Mercoledì 31 marzo debutta su Rai2 Game of Games – Gioco Loco, il nuovo game show di prima serata condotto da Simona Ventura. Il format di ideazione americana arriva in Italia dopo il successo ottenuto in Paesi come  Brasile, Australia, Thailandia e ancora Germania, Spagna, Portogallo e soprattutto Stati Uniti, dove è nato nel 2017 sotto la conduzione di Ellen DeGeneres.

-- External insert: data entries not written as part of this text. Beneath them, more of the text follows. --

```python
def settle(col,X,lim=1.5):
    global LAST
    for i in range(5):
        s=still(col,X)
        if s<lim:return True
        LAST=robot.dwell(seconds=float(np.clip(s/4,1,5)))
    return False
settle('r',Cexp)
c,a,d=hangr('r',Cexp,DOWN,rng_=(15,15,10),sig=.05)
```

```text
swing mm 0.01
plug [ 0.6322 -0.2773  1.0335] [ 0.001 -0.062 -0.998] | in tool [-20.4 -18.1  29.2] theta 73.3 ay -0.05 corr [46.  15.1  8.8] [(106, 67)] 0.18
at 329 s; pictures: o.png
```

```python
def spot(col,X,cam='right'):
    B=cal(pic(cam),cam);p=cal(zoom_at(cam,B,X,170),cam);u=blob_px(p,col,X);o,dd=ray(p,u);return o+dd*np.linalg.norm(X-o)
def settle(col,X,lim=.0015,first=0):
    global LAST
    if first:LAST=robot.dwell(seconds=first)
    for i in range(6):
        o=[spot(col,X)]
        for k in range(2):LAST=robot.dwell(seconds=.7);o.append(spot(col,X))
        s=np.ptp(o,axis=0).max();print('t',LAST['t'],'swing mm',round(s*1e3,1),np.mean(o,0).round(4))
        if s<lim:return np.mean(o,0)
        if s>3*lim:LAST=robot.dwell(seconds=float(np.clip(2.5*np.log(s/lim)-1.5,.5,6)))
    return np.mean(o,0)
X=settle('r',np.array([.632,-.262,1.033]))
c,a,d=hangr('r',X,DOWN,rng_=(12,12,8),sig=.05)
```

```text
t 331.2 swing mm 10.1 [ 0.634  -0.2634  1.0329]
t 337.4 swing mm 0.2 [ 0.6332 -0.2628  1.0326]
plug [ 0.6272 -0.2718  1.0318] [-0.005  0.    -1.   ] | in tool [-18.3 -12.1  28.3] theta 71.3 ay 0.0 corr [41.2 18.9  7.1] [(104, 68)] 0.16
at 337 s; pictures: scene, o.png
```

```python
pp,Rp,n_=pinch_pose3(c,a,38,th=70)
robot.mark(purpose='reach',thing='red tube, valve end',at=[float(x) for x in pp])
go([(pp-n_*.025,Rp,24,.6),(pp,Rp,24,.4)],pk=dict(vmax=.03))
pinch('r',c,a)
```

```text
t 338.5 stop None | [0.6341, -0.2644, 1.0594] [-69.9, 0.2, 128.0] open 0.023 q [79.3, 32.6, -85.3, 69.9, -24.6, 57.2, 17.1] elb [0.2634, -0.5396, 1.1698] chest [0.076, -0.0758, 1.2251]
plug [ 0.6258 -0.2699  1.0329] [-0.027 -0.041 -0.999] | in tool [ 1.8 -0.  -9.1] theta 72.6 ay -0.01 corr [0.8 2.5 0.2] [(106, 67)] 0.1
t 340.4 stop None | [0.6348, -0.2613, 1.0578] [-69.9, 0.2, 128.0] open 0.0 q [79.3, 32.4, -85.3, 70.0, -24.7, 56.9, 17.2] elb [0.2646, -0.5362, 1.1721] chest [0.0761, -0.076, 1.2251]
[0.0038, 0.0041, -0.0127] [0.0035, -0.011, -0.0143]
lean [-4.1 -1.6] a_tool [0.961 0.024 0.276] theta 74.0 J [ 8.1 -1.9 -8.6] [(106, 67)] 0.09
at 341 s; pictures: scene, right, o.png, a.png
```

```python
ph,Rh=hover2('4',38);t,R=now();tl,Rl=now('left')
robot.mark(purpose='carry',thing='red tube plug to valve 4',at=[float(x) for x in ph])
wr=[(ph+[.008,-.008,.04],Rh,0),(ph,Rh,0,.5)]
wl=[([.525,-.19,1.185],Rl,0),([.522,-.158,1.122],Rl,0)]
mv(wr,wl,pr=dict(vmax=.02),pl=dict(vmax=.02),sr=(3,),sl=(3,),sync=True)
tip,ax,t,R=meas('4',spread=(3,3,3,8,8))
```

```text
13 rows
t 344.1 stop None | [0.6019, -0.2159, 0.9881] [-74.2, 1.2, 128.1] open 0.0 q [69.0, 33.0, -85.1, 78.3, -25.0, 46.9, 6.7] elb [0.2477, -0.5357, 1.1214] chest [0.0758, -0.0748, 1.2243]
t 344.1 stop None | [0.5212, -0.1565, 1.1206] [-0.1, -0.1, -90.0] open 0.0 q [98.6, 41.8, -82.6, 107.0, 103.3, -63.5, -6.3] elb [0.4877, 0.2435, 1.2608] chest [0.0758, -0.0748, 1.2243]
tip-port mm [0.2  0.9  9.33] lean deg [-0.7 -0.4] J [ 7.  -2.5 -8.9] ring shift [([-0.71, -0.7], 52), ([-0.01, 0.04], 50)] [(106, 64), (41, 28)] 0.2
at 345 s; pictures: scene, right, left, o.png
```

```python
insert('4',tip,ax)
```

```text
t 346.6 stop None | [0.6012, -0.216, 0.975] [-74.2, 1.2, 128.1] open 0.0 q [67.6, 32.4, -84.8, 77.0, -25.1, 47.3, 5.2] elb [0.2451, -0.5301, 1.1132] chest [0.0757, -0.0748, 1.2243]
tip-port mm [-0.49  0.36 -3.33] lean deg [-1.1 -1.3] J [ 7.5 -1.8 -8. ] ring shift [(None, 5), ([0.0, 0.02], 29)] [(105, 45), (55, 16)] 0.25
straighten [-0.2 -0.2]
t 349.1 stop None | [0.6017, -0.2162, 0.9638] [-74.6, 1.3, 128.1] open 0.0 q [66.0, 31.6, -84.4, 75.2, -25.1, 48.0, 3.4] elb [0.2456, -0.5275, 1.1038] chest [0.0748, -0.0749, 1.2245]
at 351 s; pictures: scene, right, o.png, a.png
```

Nella versione italiana, prodotta da Blu Yazmine, personaggi noti dello spettacolo si metteranno in gioco per aiutare i concorrenti non famosi a superare delle prove e guadagnarsi così la possibilità di vincere il montepremi in palio. Dovranno perciò cimentarsi in divertenti e bizzarri giochi, all’interno di un’atmosfera spensierata ed ironica. Una scenografia pensata come un grande luna park, con colori, luci, musiche ed effetti speciali, sarà lo scenario di uno spettacolo che si propone come fonte di intrattenimento e leggerezza per il telespettatore. Nella prima puntata, i 6 VIP  coinvolti sono Max Giusti, Elettra Lamborghini, Massimiliano Rosolino, Raffaella Fico, Ignazio Moser e Nicola Ventola.

“È un programma che mi ha entusiasmato fin dall’inizio, anche perché ho avuto la possibilità di poter spaziare e di poter creare, di poter tornare a fare la conduttrice che sono sempre stata” racconta la Ventura nella conferenza stampa di presentazione. “Quando abbiamo pensato a questo programma, abbiamo visto che in tutti i Paesi del mondo era fatto con persone comuni. Noi invece abbiamo pensato di mettere questa squadra di 6 VIP che lavorano al servizio delle persone comuni, le quali combattono tra di loro per arrivare al gioco finale e vincere il montepremi”. Nel rispondere ad una domanda riguardo il suo recente ritorno in Rai, mostra poi la soddisfazione per il ruolo affidatogli dal direttore di Rai2 Ludovico Di Meo: “Mi diverte molto essere stata messa in questo ruolo, che è quello dei nuovi format. Il fatto di essere il battistrada di nuove produzioni e di nuovi format è quello che mi piace fare”.

È  lo stesso Di Meo a ribadire l’importanza, per la propria rete, di sperimentare nuovi programmi: “Su Rai2 possiamo avere uno stimolo in più per azzardare cose nuove, che magari altrove sarebbero più rischiose. Questo vuol dire aprire ad una possibilità, che se funziona può diventare veramente straordinaria e se non funziona, amen”. In sintesi, in questo caso gli ascolti sono importanti, ma non sono l’unica cosa che conta.